The effects of the oil boom on North Dakota’s Native American tribes is the third recent development which calls for attention. The impacts of oil production have been keenly felt on the Fort Berthold Reservation, which is responsible for approximately 40% of oil produced within North Dakota. Earlier in the year the Mandan, Hidatsa, and Arikara Nation established a nonprofit commission—the West Segment Regulatory Commission—to help regulate oil production in one portion of the Reservation, which is home to approximately 1,000 tribal members. The West Segment is also the site of significant oil-related activity. The Commission, comprised of a five-member panel, has been given the authority to regulate trucking companies, oil company employees, as well as various aspects of oil development including the presence of “man camps” housing oil company employees. Recent regulatory efforts have included requirements tailored to truck companies: these entities must register their trucks and employees alongside installing tracking monitors which will relay information to a central dispatch regarding the contents of trucks and the identity of their drivers, among other information. The council’s corporate charter received unanimous approval from the Fort Berthold Tribal Council, with the Commission itself described by some as a pilot project meant to increase the degree of tribal supervision over natural resource development activities taking place on tribal land.
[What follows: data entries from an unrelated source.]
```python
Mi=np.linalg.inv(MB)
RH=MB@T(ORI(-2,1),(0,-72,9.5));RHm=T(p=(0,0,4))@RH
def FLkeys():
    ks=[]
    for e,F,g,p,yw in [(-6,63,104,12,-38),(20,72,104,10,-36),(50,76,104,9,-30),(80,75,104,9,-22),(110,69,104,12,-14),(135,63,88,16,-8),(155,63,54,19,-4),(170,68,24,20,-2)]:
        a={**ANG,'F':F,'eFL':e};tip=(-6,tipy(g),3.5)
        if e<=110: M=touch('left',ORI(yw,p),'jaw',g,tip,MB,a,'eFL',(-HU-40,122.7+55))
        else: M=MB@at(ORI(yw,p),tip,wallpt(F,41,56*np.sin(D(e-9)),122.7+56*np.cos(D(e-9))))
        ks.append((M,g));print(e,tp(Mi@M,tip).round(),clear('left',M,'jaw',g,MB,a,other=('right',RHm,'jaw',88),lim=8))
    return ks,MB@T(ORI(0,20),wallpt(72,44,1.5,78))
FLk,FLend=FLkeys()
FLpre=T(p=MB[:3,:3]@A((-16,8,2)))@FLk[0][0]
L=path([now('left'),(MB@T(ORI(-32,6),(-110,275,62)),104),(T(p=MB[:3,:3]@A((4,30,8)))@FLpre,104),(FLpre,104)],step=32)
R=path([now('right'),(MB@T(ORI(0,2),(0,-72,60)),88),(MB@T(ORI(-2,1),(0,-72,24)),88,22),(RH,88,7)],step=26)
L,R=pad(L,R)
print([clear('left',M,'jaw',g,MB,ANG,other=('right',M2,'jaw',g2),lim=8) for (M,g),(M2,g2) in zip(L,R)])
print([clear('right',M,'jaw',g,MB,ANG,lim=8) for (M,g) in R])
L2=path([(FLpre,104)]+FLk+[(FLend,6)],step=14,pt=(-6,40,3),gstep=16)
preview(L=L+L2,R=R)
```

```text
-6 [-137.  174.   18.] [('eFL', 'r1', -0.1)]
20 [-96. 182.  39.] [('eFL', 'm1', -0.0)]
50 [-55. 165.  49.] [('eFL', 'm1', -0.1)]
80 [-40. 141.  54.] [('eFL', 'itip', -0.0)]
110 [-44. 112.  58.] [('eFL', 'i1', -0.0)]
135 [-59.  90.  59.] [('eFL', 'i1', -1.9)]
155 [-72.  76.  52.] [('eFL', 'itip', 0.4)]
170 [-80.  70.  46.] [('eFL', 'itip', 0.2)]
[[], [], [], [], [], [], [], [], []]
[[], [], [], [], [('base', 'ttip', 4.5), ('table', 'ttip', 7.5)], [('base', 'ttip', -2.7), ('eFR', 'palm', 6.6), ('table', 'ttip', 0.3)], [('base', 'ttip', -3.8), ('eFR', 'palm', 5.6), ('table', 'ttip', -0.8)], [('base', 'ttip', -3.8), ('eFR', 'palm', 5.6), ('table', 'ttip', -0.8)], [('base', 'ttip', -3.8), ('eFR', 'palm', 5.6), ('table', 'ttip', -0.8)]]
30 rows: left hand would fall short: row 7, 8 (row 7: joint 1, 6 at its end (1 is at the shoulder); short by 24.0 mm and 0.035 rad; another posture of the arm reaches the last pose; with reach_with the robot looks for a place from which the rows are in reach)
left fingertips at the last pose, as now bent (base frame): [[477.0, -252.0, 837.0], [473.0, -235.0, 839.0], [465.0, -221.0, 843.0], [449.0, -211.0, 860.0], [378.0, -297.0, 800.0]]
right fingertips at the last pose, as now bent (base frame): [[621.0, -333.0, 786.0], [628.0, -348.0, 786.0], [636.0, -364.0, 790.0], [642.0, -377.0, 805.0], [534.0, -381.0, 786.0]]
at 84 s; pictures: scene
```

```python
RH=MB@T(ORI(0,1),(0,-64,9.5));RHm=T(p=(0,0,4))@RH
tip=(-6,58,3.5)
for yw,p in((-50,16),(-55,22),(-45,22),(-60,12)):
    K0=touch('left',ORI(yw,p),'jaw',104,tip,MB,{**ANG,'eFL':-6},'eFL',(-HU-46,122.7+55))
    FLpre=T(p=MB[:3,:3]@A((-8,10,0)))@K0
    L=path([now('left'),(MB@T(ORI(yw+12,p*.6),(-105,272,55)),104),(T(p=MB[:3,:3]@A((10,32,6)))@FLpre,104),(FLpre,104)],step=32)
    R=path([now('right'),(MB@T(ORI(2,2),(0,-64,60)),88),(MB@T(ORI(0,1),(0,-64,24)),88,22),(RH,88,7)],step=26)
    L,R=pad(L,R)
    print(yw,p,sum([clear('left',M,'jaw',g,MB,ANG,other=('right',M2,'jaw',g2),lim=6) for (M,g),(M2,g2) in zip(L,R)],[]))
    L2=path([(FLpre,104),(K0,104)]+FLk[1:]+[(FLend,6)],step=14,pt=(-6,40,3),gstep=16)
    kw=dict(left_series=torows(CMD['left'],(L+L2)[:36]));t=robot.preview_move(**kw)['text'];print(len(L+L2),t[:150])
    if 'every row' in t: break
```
A third of North Dakota’s oil production occurs on federal and tribal land. These lands would have been the subject of new rules that the Bureau of Land Management (BLM) issued and expected to go into effect in June 2015. However, the BLM rules are now subject to preliminary injunctions arising from a lawsuit in district court led by Wyoming, Utah, Colorado, and North Dakota. As a result, the BLM rules will not be implemented until, and depending upon, the conclusion of litigation. Judge Scott Skavdahl found that the BLM acted outside the ambit of its statutory authority in promulgating the rules. In addition, Judge Skavdahl noted arguments by the Ute Indian Tribe claiming that the BLM had failed to consult with the tribe on an appropriate government-to-government basis—a requirement of the BLM’s policies. The litigation will doubtless continue to impact regulations in North Dakota by ensuring, for the time being, an absence of federal rules.
While economic fortunes continue to hinge on broader trends—including international oil prices—local, state, and tribal responses to oil production in North Dakota can be expected to impact the future of fracking in the Bakken, and beyond, for years to come.